Je suis une durée, une concentration d'instants et de moments qui tissent le réseau de mon identité présente, de ma conscience. À celui qui pose un regard lucide sur cet état de fait, il ne peut y avoir que mélancolie. Car c'est toujours le passé qui se penche sur l'avenir.

À quel instant de ton effort, as-tu laissé glisser les moments forts de notre amour? Tous ces moments qui parvenaient, par leur entéléchie, à réaliser l'achèvement d'une idée, et donc à faire d'une durée, une icône hors du temps? Je ne cesserai jamais de maintenir en mon présent lucide la somme fondue de ces instants passés qui soufflent sur le cours des choses une couleur qui est la mienne. Tu as peut-être oublié les tremblements et les pleurs dans nos étreintes, le vécu extatique de ces intervalles d'amour parfait, mais je les porte en moi, à tout instant, en tous points de l'existence.

De ce passé nul retour en arrière n'existe, et le chemin qu'on emprunte yeux bandés n'empêche pas qu'une palinodie incontrôlée injecte par moments, dans le cours du temps, sa sève nostalgique qui fait de nous âmes errantes, les vagabonds sans logis, qu'un sort tragi-comique chasse sans relâche de toutes les demeures.

Comme on tresse les mondes

Il y a des choses, étrangement, que le monde semble ordonner. Et il n'est pas en notre pouvoir de refuser.

J'entends la pluie battre sur le carreau du vélux, et je sais, d'un savoir total et cellulaire, que c'est là le signal qu'il me faut écrire. Ne s'agit-il que de mon interprétation subjective, de ma propre fiction intime? Nul ne pourrait ni l'affirmer ni l'infirmer avec certitude. La certitude n'est pas de ce monde, elle se tient hors des relations, de toute atteinte, en un lieu inaccessible et secret. La vérité quant à elle n'est qu'un choix, celui d'obéir en l'occurrence à la pluie, et au message que je lui prête. Et qui s'impose pourtant comme une réalité extime.
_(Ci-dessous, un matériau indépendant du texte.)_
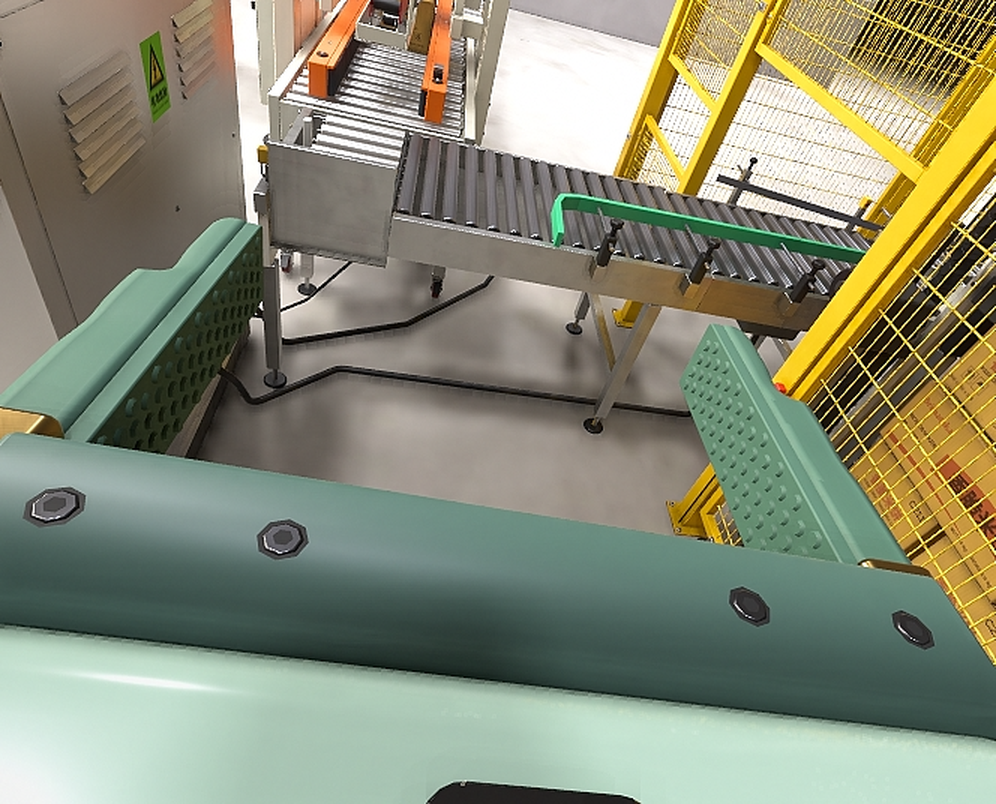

Tout est tellement mélangé dans cette existence... Le laid dans le beau, la création dans la destruction, le positif dans le négatif. Les gens s'emplissent les poumons de l'air des morts, de la fumée qui s'échappe des crématoriums, du dioxyde de carbone qu'expirent les enfants dans le halètement de leurs jeux. Et toute la vie se nourrit de la mort, comme cette dernière se nourrit de la vie. Tout fusionne, coexiste, se confond, consubstantialité des contraires qui se dissolvent dans l'étoffe unie du Réel.

Réel... Voilà bien le pouvoir des mots, qui de la forme définie, nous parlent de l'indéfini, réalisent la prouesse d'enclore en eux l'univers au complet tout en n'étant cependant qu'une partie de ce dernier. C'est qu'à la lecture du mot: Réel, chacun fait advenir sa totalité personnelle, son grand Holos, son univers. Et peut-être le mot ne se tient-il nulle part, comme s'il ne préexistait pas à la représentation qu'il ne peut donc pas susciter, puisqu'il en est une émanation...

À quoi se résume l'essence des objets? Il me semble que tout n'est qu'image que l'esprit fait tenir dans un flux de conscience qui peut varier, métamorphosant ainsi les objets et avec eux l'univers (image ultime qui voudrait les renfermer toutes, mais l'entreprise est sans espoir). Amas de cellules, chairs, muscles, atomes, quarks liés par des forces qui ne sont qu'images de ce qu'on ne saurait saisir. Que sommes-nous?

Au final ne restera que l'histoire que chacun se raconte. Comme dans un roman, d'aucuns suivent avidement le même fil narratif, celui-là même qui pousse leur volonté à habiter la seconde à venir. Tandis que d'autres parcourent la même scène à travers d'infinis points de vue, sautant d'un narrateur à l'autre, tressant ainsi les mondes dans le cours d'un destin.

C'est peut-être pour tout cela que la métaphysique est le domaine privilégié de la mélancolie, parce qu'on y est libre de croire en tout - et même que les choses auraient pu être autrement - sans plus avoir à prétendre qu'il y ait un quelconque savoir.